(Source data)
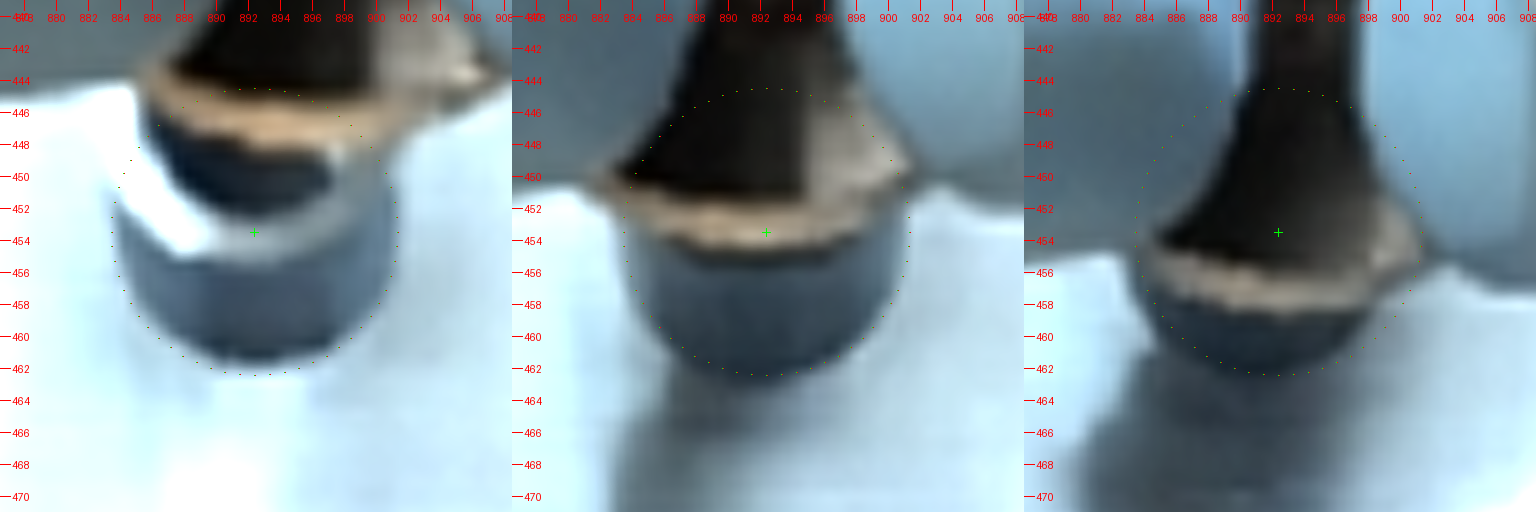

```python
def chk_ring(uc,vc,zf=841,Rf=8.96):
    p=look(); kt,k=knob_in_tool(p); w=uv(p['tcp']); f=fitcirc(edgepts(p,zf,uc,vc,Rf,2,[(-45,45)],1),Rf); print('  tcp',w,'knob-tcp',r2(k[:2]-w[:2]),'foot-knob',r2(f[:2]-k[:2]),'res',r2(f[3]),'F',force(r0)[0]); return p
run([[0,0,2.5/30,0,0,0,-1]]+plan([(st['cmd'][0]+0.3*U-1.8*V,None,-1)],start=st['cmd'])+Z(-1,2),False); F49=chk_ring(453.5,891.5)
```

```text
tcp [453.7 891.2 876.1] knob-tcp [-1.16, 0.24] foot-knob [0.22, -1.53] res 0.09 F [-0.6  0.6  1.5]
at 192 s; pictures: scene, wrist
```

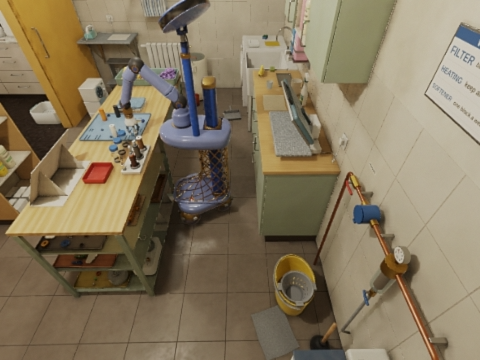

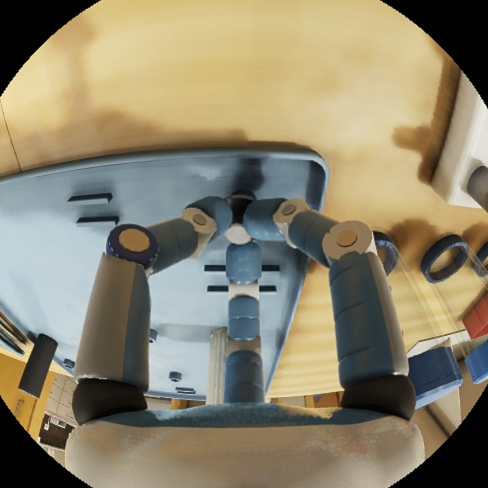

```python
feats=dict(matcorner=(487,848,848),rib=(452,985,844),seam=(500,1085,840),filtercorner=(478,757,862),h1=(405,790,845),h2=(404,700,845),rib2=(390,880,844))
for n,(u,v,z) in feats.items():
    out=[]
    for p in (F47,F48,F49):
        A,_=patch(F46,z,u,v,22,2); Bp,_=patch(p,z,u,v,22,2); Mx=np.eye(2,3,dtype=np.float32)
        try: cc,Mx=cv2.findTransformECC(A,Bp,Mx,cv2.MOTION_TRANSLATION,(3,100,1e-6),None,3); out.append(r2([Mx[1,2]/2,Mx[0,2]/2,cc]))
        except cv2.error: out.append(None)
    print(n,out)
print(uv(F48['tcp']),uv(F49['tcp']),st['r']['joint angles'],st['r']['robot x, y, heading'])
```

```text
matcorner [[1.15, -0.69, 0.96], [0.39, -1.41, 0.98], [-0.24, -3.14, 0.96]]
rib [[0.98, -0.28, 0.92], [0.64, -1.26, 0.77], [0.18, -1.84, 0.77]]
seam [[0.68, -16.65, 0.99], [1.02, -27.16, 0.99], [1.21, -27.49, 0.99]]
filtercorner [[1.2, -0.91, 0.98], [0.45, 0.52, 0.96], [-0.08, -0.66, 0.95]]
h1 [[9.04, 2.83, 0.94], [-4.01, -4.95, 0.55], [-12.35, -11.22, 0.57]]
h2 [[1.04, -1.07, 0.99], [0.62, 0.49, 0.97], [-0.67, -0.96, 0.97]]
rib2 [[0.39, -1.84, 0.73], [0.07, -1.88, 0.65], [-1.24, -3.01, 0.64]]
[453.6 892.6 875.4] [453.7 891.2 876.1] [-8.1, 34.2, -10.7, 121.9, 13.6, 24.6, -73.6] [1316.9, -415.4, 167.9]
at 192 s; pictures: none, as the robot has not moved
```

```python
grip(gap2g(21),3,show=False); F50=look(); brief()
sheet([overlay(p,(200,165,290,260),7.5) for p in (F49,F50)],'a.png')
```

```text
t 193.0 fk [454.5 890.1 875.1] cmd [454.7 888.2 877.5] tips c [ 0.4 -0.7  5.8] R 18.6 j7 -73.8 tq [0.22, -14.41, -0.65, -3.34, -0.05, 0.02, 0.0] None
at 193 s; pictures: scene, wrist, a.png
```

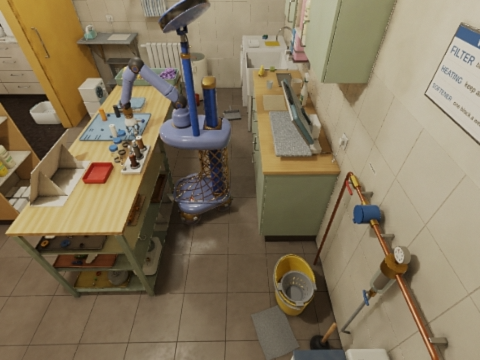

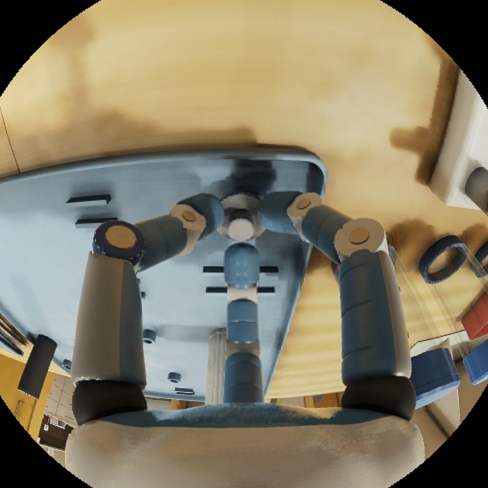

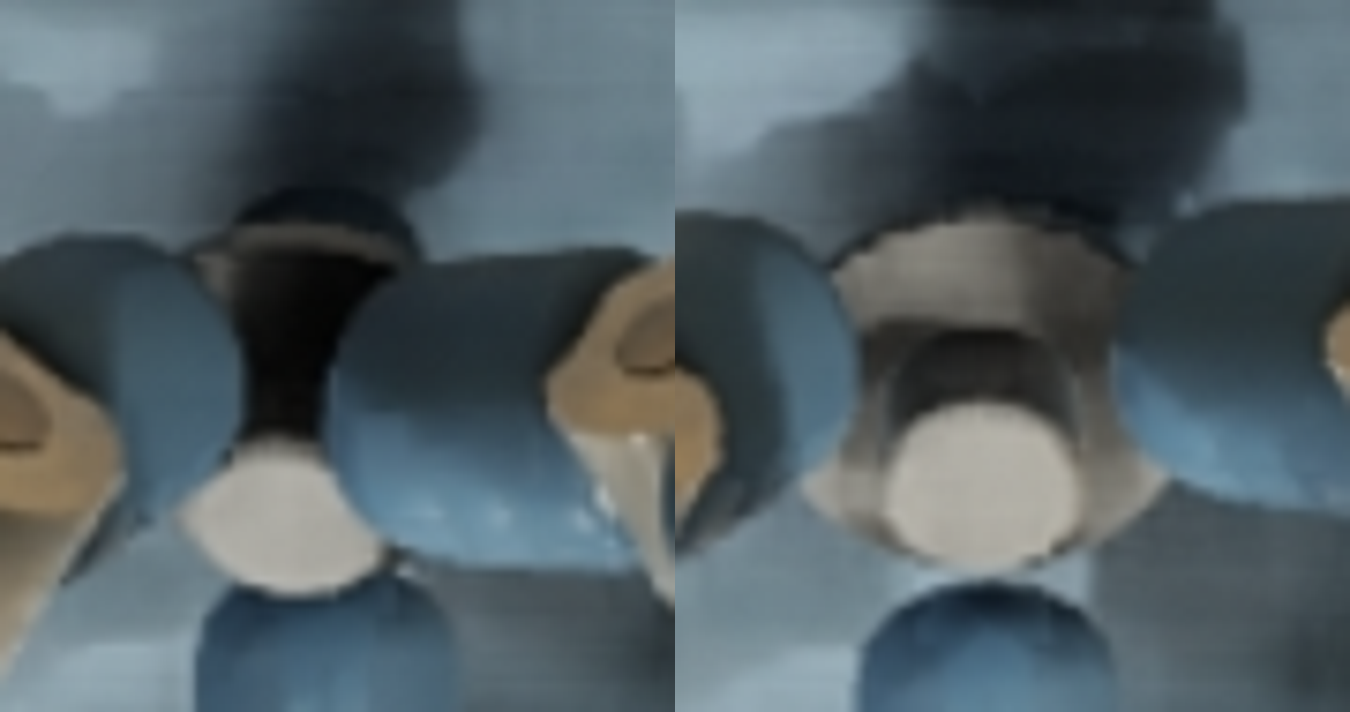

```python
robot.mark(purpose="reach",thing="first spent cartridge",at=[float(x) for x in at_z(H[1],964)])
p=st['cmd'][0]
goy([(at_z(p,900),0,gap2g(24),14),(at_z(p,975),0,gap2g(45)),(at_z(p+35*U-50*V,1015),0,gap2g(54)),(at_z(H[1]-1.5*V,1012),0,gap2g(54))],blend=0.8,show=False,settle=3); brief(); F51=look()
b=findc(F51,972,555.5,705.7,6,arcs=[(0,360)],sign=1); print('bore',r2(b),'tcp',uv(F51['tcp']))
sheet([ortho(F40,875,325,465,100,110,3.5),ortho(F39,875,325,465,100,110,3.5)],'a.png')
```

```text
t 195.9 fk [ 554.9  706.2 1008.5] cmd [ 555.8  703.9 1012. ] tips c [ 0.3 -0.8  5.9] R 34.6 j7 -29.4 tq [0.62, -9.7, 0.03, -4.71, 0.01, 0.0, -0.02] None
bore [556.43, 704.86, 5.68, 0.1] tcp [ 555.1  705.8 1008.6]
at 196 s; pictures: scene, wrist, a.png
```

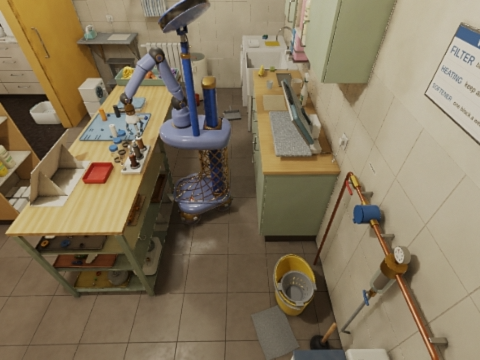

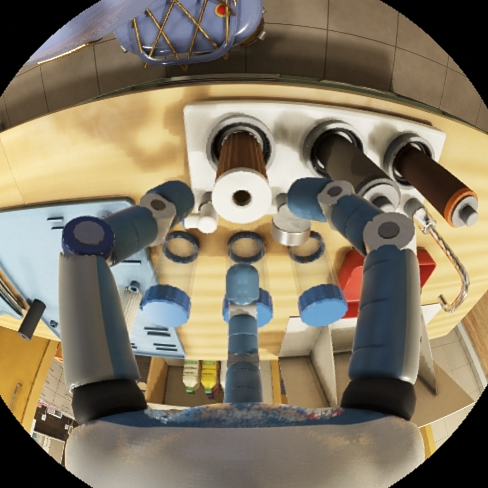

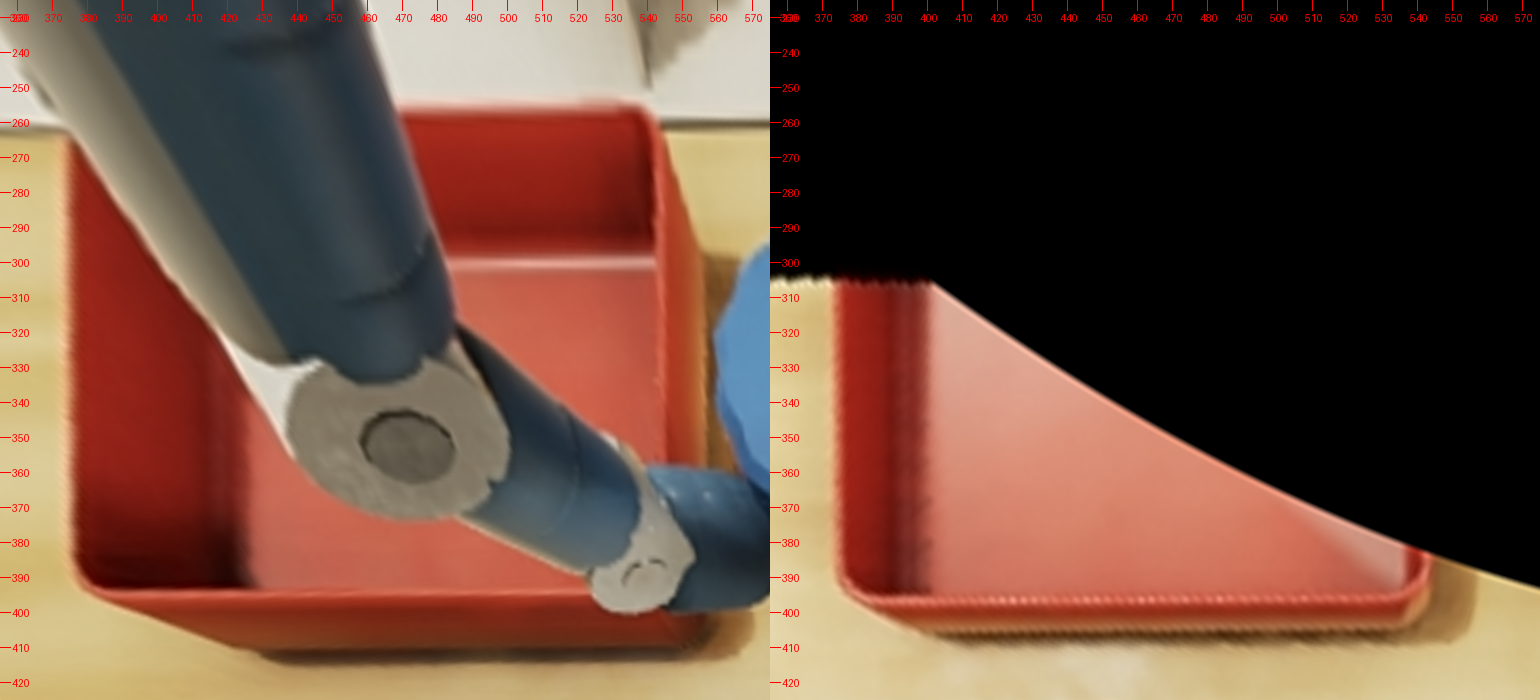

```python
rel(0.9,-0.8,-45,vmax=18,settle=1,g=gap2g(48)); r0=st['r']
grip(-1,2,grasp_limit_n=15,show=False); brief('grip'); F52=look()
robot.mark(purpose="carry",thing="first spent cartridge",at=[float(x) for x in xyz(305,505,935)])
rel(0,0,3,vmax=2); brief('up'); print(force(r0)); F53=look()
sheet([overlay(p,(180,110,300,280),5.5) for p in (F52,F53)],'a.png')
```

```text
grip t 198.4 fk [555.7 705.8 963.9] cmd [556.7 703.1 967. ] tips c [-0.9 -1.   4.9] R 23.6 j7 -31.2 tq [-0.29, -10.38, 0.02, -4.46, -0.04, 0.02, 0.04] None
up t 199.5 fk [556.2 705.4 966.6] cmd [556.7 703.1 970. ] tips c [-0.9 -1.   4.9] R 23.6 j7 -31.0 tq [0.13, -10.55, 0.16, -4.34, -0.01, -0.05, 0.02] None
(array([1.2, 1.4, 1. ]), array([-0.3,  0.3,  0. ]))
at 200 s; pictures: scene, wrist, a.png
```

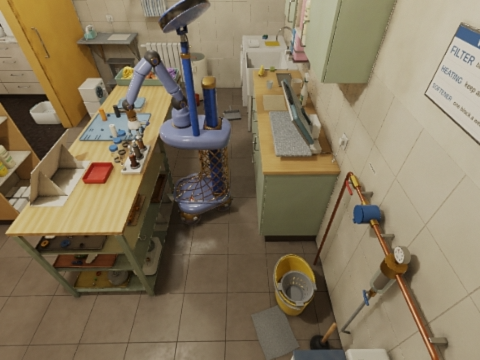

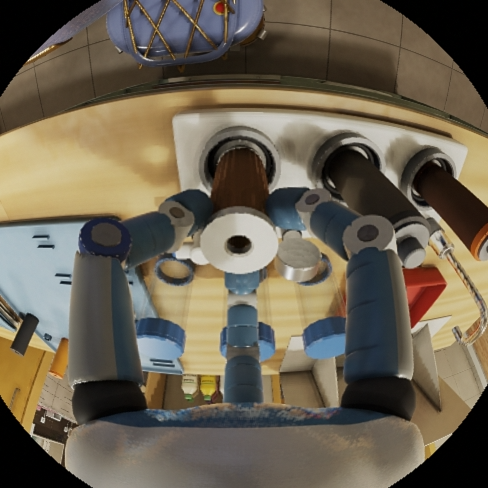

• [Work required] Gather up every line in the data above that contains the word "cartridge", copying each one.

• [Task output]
robot.mark(purpose="reach",thing="first spent cartridge",at=[float(x) for x in at_z(H[1],964)])
robot.mark(purpose="carry",thing="first spent cartridge",at=[float(x) for x in xyz(305,505,935)])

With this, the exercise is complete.